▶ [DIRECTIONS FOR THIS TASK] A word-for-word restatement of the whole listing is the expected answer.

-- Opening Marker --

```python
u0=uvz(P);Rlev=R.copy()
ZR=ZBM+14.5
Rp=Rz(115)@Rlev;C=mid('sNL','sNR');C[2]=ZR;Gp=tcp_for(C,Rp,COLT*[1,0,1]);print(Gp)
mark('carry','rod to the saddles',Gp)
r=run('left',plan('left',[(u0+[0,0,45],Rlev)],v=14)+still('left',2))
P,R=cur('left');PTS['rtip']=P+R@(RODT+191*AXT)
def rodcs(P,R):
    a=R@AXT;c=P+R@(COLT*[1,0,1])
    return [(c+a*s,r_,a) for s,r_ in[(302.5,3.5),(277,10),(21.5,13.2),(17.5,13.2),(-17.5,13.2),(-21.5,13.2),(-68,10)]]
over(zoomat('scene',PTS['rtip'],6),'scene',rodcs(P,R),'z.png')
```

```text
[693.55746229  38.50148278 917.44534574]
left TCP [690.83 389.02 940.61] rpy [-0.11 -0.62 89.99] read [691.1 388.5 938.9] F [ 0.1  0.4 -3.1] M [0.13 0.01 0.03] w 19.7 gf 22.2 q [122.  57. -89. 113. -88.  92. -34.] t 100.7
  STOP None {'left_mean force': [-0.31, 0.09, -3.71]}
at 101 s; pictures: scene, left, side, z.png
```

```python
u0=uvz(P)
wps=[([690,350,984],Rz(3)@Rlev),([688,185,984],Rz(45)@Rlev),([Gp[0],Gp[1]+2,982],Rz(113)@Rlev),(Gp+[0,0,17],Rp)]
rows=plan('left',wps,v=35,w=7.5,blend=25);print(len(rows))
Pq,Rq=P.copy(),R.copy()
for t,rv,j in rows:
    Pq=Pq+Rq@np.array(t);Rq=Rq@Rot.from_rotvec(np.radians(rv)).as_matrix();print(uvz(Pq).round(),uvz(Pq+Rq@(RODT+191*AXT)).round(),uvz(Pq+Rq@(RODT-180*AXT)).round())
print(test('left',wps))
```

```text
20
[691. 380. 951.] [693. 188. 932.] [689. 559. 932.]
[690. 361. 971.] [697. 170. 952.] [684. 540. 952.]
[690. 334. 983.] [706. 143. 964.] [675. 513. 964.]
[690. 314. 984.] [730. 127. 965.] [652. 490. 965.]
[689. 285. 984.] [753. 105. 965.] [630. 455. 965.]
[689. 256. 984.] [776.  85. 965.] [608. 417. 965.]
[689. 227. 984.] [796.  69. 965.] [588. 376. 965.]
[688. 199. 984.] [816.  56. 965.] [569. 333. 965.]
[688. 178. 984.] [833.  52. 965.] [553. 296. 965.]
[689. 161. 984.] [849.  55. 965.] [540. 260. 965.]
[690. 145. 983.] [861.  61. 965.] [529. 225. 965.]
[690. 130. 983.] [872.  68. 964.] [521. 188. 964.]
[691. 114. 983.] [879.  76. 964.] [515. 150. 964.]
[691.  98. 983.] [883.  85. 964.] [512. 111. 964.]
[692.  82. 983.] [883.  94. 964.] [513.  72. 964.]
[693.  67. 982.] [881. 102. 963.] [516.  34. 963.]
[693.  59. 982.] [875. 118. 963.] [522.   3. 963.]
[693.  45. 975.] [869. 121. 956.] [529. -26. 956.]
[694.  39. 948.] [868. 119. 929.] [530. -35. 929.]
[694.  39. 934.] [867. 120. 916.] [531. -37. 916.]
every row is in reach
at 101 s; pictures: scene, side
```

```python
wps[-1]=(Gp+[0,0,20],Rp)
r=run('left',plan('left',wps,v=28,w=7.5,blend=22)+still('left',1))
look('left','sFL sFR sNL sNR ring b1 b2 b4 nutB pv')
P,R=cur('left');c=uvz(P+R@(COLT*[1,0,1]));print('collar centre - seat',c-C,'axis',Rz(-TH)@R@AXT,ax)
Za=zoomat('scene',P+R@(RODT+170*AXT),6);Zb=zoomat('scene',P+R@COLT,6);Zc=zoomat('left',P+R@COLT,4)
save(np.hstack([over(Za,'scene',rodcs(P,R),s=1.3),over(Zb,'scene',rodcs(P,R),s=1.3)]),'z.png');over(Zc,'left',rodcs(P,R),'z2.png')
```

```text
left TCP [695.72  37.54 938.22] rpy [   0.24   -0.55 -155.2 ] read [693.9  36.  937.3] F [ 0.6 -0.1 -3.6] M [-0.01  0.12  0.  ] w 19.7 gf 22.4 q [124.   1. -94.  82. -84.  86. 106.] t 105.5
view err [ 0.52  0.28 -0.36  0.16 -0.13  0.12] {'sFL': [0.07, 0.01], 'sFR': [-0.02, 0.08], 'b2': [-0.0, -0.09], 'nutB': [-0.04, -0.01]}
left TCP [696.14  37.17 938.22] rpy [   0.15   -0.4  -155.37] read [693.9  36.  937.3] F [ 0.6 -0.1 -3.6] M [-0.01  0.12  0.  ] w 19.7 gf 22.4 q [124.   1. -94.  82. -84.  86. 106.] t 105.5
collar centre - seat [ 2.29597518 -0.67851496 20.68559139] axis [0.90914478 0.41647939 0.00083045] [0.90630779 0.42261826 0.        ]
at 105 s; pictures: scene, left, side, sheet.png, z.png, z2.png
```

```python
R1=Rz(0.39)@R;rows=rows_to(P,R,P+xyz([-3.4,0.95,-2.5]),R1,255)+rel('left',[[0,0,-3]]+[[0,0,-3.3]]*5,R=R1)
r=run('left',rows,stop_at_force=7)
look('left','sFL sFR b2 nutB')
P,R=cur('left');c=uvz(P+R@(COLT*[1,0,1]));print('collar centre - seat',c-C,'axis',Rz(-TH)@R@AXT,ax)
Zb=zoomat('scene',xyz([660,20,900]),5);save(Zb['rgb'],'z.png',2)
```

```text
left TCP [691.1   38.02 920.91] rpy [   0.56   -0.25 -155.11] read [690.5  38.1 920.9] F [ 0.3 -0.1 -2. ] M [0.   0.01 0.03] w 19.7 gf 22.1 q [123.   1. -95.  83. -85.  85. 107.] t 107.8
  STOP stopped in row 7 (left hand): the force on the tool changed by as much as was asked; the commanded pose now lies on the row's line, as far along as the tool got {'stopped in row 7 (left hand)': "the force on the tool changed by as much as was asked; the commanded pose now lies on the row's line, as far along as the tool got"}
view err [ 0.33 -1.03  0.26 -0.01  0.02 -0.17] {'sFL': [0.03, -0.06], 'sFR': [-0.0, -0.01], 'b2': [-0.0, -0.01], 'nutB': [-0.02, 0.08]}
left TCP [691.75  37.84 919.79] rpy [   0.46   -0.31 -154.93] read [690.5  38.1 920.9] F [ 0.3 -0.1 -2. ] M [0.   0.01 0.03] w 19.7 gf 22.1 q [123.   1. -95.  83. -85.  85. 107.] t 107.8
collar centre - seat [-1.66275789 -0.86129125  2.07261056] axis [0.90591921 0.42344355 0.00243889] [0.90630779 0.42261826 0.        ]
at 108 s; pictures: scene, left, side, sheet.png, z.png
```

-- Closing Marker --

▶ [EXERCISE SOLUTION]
```python
u0=uvz(P);Rlev=R.copy()
ZR=ZBM+14.5
Rp=Rz(115)@Rlev;C=mid('sNL','sNR');C[2]=ZR;Gp=tcp_for(C,Rp,COLT*[1,0,1]);print(Gp)
mark('carry','rod to the saddles',Gp)
r=run('left',plan('left',[(u0+[0,0,45],Rlev)],v=14)+still('left',2))
P,R=cur('left');PTS['rtip']=P+R@(RODT+191*AXT)
def rodcs(P,R):
    a=R@AXT;c=P+R@(COLT*[1,0,1])
    return [(c+a*s,r_,a) for s,r_ in[(302.5,3.5),(277,10),(21.5,13.2),(17.5,13.2),(-17.5,13.2),(-21.5,13.2),(-68,10)]]
over(zoomat('scene',PTS['rtip'],6),'scene',rodcs(P,R),'z.png')
```

```text
[693.55746229  38.50148278 917.44534574]
left TCP [690.83 389.02 940.61] rpy [-0.11 -0.62 89.99] read [691.1 388.5 938.9] F [ 0.1  0.4 -3.1] M [0.13 0.01 0.03] w 19.7 gf 22.2 q [122.  57. -89. 113. -88.  92. -34.] t 100.7
  STOP None {'left_mean force': [-0.31, 0.09, -3.71]}
at 101 s; pictures: scene, left, side, z.png
```

```python
u0=uvz(P)
wps=[([690,350,984],Rz(3)@Rlev),([688,185,984],Rz(45)@Rlev),([Gp[0],Gp[1]+2,982],Rz(113)@Rlev),(Gp+[0,0,17],Rp)]
rows=plan('left',wps,v=35,w=7.5,blend=25);print(len(rows))
Pq,Rq=P.copy(),R.copy()
for t,rv,j in rows:
    Pq=Pq+Rq@np.array(t);Rq=Rq@Rot.from_rotvec(np.radians(rv)).as_matrix();print(uvz(Pq).round(),uvz(Pq+Rq@(RODT+191*AXT)).round(),uvz(Pq+Rq@(RODT-180*AXT)).round())
print(test('left',wps))
```

```text
20
[691. 380. 951.] [693. 188. 932.] [689. 559. 932.]
[690. 361. 971.] [697. 170. 952.] [684. 540. 952.]
[690. 334. 983.] [706. 143. 964.] [675. 513. 964.]
[690. 314. 984.] [730. 127. 965.] [652. 490. 965.]
[689. 285. 984.] [753. 105. 965.] [630. 455. 965.]
[689. 256. 984.] [776.  85. 965.] [608. 417. 965.]
[689. 227. 984.] [796.  69. 965.] [588. 376. 965.]
[688. 199. 984.] [816.  56. 965.] [569. 333. 965.]
[688. 178. 984.] [833.  52. 965.] [553. 296. 965.]
[689. 161. 984.] [849.  55. 965.] [540. 260. 965.]
[690. 145. 983.] [861.  61. 965.] [529. 225. 965.]
[690. 130. 983.] [872.  68. 964.] [521. 188. 964.]
[691. 114. 983.] [879.  76. 964.] [515. 150. 964.]
[691.  98. 983.] [883.  85. 964.] [512. 111. 964.]
[692.  82. 983.] [883.  94. 964.] [513.  72. 964.]
[693.  67. 982.] [881. 102. 963.] [516.  34. 963.]
[693.  59. 982.] [875. 118. 963.] [522.   3. 963.]
[693.  45. 975.] [869. 121. 956.] [529. -26. 956.]
[694.  39. 948.] [868. 119. 929.] [530. -35. 929.]
[694.  39. 934.] [867. 120. 916.] [531. -37. 916.]
every row is in reach
at 101 s; pictures: scene, side
```

```python
wps[-1]=(Gp+[0,0,20],Rp)
r=run('left',plan('left',wps,v=28,w=7.5,blend=22)+still('left',1))
look('left','sFL sFR sNL sNR ring b1 b2 b4 nutB pv')
P,R=cur('left');c=uvz(P+R@(COLT*[1,0,1]));print('collar centre - seat',c-C,'axis',Rz(-TH)@R@AXT,ax)
Za=zoomat('scene',P+R@(RODT+170*AXT),6);Zb=zoomat('scene',P+R@COLT,6);Zc=zoomat('left',P+R@COLT,4)
save(np.hstack([over(Za,'scene',rodcs(P,R),s=1.3),over(Zb,'scene',rodcs(P,R),s=1.3)]),'z.png');over(Zc,'left',rodcs(P,R),'z2.png')
```

```text
left TCP [695.72  37.54 938.22] rpy [   0.24   -0.55 -155.2 ] read [693.9  36.  937.3] F [ 0.6 -0.1 -3.6] M [-0.01  0.12  0.  ] w 19.7 gf 22.4 q [124.   1. -94.  82. -84.  86. 106.] t 105.5
view err [ 0.52  0.28 -0.36  0.16 -0.13  0.12] {'sFL': [0.07, 0.01], 'sFR': [-0.02, 0.08], 'b2': [-0.0, -0.09], 'nutB': [-0.04, -0.01]}
left TCP [696.14  37.17 938.22] rpy [   0.15   -0.4  -155.37] read [693.9  36.  937.3] F [ 0.6 -0.1 -3.6] M [-0.01  0.12  0.  ] w 19.7 gf 22.4 q [124.   1. -94.  82. -84.  86. 106.] t 105.5
collar centre - seat [ 2.29597518 -0.67851496 20.68559139] axis [0.90914478 0.41647939 0.00083045] [0.90630779 0.42261826 0.        ]
at 105 s; pictures: scene, left, side, sheet.png, z.png, z2.png
```

```python
R1=Rz(0.39)@R;rows=rows_to(P,R,P+xyz([-3.4,0.95,-2.5]),R1,255)+rel('left',[[0,0,-3]]+[[0,0,-3.3]]*5,R=R1)
r=run('left',rows,stop_at_force=7)
look('left','sFL sFR b2 nutB')
P,R=cur('left');c=uvz(P+R@(COLT*[1,0,1]));print('collar centre - seat',c-C,'axis',Rz(-TH)@R@AXT,ax)
Zb=zoomat('scene',xyz([660,20,900]),5);save(Zb['rgb'],'z.png',2)
```

```text
left TCP [691.1   38.02 920.91] rpy [   0.56   -0.25 -155.11] read [690.5  38.1 920.9] F [ 0.3 -0.1 -2. ] M [0.   0.01 0.03] w 19.7 gf 22.1 q [123.   1. -95.  83. -85.  85. 107.] t 107.8
  STOP stopped in row 7 (left hand): the force on the tool changed by as much as was asked; the commanded pose now lies on the row's line, as far along as the tool got {'stopped in row 7 (left hand)': "the force on the tool changed by as much as was asked; the commanded pose now lies on the row's line, as far along as the tool got"}
view err [ 0.33 -1.03  0.26 -0.01  0.02 -0.17] {'sFL': [0.03, -0.06], 'sFR': [-0.0, -0.01], 'b2': [-0.0, -0.01], 'nutB': [-0.02, 0.08]}
left TCP [691.75  37.84 919.79] rpy [   0.46   -0.31 -154.93] read [690.5  38.1 920.9] F [ 0.3 -0.1 -2. ] M [0.   0.01 0.03] w 19.7 gf 22.1 q [123.   1. -95.  83. -85.  85. 107.] t 107.8
collar centre - seat [-1.66275789 -0.86129125  2.07261056] axis [0.90591921 0.42344355 0.00243889] [0.90630779 0.42261826 0.        ]
at 108 s; pictures: scene, left, side, sheet.png, z.png
```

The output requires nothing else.